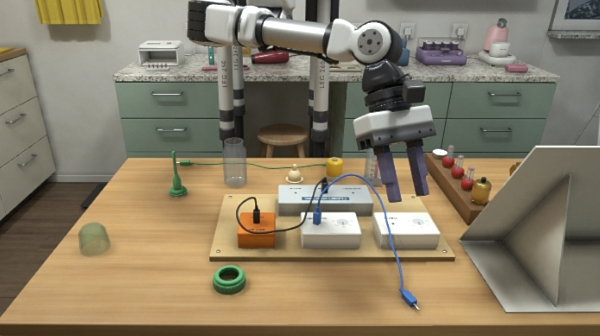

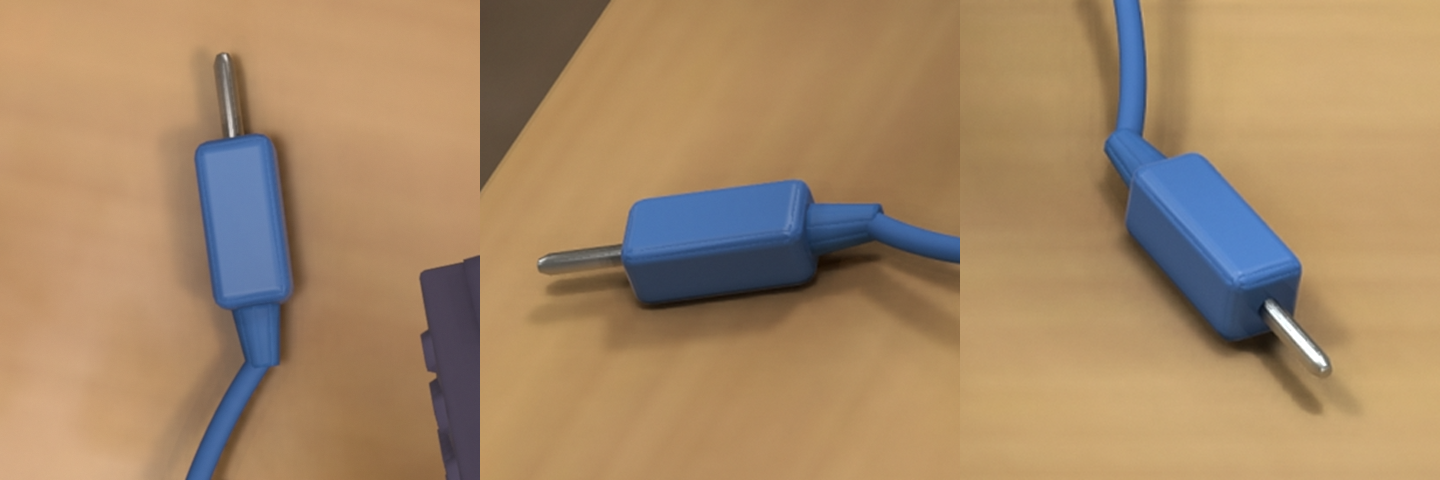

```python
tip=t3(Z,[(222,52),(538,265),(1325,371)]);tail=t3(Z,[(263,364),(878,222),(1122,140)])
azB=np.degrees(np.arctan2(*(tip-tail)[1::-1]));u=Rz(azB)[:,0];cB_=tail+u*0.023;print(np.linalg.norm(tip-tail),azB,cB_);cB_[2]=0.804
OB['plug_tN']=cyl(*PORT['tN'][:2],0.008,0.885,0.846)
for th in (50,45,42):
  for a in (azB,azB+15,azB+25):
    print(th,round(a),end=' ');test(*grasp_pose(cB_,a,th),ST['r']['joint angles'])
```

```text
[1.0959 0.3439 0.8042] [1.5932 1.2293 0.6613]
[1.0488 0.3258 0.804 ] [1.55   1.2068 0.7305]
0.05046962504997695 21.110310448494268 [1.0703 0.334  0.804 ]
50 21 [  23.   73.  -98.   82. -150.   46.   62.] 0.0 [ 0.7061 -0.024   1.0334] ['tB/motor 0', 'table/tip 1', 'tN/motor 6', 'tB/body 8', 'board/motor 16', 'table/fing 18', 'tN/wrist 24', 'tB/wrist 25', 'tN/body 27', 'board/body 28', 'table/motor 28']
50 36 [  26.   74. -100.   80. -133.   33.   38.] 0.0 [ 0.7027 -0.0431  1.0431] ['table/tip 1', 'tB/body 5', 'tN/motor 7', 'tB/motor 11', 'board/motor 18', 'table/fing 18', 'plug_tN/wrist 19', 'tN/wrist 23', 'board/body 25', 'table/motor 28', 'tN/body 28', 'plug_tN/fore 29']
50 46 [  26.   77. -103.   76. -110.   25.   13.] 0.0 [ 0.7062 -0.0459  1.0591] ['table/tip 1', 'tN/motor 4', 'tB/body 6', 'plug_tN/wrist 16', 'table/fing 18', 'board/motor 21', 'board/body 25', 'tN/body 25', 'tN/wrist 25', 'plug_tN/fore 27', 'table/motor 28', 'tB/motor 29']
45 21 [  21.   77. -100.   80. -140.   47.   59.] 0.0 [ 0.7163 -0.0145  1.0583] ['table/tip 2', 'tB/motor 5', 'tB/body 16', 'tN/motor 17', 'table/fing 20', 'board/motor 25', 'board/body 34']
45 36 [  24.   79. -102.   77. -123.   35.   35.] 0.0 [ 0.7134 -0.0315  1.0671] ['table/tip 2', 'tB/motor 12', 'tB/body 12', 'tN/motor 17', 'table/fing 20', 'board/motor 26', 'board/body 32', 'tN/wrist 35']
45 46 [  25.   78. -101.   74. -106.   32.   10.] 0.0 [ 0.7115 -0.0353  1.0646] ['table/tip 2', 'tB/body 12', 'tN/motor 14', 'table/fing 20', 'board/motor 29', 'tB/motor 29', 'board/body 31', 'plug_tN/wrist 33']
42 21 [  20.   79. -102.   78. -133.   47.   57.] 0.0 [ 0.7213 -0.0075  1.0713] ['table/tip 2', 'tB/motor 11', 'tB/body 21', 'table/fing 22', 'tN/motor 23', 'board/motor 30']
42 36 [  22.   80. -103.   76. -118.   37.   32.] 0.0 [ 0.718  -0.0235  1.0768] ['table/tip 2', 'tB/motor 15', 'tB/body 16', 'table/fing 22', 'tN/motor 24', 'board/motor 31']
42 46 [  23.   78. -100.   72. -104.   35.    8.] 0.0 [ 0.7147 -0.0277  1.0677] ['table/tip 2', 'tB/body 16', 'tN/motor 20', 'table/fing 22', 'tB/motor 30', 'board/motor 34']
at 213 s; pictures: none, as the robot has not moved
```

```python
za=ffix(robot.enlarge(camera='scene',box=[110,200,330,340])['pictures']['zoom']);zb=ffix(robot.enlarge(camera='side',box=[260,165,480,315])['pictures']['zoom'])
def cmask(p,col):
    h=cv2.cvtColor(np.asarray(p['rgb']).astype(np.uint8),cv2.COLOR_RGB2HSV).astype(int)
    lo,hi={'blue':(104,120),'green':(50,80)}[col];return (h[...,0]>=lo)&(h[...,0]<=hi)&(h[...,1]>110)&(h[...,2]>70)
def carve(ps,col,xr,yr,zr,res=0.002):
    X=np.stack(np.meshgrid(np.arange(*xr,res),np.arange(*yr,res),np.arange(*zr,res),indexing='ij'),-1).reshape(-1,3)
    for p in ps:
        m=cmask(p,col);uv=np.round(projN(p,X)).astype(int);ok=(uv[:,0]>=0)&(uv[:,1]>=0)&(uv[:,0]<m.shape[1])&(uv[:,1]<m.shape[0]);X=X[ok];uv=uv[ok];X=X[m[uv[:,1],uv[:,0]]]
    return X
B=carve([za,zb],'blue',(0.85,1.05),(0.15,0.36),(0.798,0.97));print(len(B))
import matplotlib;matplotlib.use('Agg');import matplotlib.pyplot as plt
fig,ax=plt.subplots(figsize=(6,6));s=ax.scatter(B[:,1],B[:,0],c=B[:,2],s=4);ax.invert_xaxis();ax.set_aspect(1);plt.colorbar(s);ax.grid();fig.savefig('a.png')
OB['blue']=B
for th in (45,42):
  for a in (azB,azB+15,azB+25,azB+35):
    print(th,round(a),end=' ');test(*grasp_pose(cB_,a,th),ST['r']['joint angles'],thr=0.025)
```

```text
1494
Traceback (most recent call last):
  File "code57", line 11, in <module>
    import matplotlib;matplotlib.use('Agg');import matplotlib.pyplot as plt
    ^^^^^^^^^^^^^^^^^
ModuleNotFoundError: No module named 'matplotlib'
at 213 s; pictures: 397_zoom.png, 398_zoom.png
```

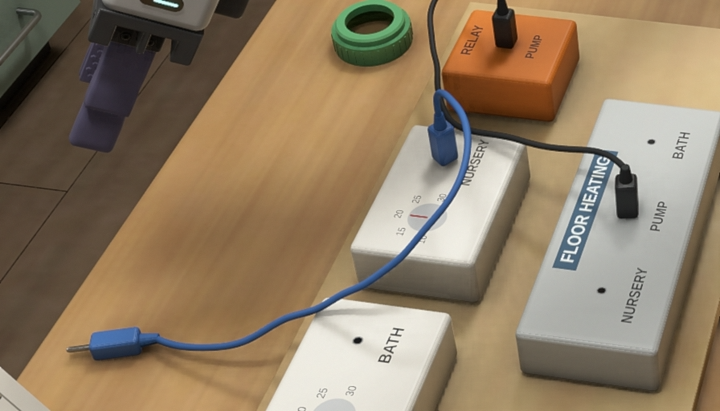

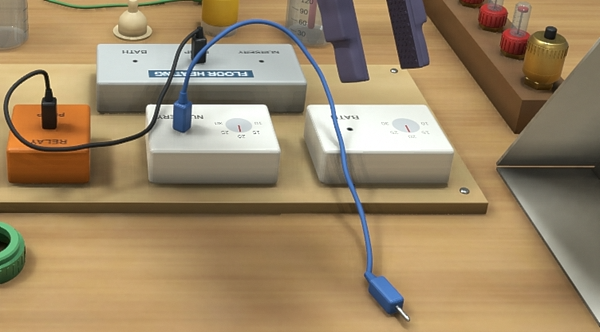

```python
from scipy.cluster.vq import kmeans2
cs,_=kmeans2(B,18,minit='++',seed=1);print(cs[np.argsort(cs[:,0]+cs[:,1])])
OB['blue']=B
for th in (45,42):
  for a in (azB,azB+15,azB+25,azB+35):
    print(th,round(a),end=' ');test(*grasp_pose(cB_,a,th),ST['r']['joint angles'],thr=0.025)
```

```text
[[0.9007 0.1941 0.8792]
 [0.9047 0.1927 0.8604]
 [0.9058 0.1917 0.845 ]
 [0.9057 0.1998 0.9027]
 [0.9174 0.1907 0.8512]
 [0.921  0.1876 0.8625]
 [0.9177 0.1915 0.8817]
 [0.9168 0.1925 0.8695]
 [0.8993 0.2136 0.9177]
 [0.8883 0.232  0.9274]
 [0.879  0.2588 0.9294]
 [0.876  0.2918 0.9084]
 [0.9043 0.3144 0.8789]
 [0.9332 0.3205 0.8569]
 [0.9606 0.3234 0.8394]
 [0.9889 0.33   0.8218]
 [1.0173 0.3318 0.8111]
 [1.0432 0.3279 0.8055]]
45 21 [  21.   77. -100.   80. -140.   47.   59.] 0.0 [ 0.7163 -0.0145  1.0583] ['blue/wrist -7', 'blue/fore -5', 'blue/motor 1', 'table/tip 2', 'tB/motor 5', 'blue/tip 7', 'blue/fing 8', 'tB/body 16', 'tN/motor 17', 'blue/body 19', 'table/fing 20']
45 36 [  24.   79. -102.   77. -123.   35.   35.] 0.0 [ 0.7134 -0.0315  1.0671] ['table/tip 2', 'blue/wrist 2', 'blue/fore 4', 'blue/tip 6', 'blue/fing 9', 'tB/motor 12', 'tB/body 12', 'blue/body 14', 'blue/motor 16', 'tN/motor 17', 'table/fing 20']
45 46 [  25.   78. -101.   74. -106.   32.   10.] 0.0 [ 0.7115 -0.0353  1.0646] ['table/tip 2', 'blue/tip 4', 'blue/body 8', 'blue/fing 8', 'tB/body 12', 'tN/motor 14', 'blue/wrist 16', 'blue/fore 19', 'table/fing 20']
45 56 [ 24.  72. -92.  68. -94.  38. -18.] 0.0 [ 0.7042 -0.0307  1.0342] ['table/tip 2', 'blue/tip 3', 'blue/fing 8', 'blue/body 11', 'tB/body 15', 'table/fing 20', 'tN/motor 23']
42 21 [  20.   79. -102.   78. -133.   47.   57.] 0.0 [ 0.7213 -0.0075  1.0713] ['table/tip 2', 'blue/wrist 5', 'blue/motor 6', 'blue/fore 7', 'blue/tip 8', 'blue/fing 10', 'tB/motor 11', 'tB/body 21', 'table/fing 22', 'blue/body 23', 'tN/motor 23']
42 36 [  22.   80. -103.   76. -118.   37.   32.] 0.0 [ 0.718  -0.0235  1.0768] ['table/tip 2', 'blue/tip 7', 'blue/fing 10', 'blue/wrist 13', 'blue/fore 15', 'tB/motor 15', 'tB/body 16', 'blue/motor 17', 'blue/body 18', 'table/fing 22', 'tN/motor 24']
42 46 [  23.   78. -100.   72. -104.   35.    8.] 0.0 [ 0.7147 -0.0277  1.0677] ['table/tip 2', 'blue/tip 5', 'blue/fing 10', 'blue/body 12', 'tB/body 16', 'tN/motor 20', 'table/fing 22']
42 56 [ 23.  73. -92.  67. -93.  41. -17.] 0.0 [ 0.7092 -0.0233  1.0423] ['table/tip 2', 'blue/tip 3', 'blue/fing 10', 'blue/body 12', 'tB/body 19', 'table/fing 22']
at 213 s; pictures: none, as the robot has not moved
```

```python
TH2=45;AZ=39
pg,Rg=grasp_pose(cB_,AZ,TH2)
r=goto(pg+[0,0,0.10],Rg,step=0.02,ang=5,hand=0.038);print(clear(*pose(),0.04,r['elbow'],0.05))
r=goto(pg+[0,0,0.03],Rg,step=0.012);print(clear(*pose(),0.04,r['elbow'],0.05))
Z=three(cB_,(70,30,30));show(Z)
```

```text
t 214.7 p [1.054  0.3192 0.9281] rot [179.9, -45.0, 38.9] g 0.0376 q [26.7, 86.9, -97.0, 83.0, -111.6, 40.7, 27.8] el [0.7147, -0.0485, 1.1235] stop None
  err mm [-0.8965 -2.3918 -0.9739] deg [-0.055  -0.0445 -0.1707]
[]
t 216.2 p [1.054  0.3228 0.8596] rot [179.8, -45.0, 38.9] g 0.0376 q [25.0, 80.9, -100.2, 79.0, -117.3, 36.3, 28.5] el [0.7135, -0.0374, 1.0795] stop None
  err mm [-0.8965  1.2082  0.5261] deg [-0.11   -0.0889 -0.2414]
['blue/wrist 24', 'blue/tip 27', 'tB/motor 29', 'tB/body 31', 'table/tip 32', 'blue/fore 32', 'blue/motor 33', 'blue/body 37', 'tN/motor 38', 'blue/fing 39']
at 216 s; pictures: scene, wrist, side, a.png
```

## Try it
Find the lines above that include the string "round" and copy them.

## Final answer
    print(th,round(a),end=' ');test(*grasp_pose(cB_,a,th),ST['r']['joint angles'])
        m=cmask(p,col);uv=np.round(projN(p,X)).astype(int);ok=(uv[:,0]>=0)&(uv[:,1]>=0)&(uv[:,0]<m.shape[1])&(uv[:,1]<m.shape[0]);X=X[ok];uv=uv[ok];X=X[m[uv[:,1],uv[:,0]]]
    print(th,round(a),end=' ');test(*grasp_pose(cB_,a,th),ST['r']['joint angles'],thr=0.025)
    print(th,round(a),end=' ');test(*grasp_pose(cB_,a,th),ST['r']['joint angles'],thr=0.025)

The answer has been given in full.